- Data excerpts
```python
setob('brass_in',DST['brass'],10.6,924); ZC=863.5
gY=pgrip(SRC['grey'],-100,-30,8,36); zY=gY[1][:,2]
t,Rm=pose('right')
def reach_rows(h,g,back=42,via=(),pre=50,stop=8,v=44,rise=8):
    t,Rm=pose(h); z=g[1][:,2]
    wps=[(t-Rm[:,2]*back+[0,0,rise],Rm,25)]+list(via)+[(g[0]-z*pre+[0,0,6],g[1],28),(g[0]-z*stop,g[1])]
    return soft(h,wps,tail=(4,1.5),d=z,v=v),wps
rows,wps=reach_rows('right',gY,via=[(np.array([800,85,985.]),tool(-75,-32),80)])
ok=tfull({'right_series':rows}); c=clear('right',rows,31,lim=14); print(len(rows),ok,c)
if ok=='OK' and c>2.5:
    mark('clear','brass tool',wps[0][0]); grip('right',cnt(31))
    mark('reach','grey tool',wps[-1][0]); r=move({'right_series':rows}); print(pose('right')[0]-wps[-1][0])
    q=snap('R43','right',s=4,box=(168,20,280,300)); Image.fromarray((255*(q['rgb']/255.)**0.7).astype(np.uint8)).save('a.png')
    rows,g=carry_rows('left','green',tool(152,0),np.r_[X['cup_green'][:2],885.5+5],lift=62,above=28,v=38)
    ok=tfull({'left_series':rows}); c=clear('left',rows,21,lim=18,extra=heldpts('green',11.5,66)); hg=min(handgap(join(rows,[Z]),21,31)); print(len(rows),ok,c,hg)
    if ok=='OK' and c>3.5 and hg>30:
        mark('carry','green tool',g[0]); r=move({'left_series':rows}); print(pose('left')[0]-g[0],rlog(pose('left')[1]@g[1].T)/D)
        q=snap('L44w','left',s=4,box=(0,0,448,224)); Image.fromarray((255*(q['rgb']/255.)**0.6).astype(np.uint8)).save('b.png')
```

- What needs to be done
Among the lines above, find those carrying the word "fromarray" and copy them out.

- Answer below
    q=snap('R43','right',s=4,box=(168,20,280,300)); Image.fromarray((255*(q['rgb']/255.)**0.7).astype(np.uint8)).save('a.png')
        q=snap('L44w','left',s=4,box=(0,0,448,224)); Image.fromarray((255*(q['rgb']/255.)**0.6).astype(np.uint8)).save('b.png')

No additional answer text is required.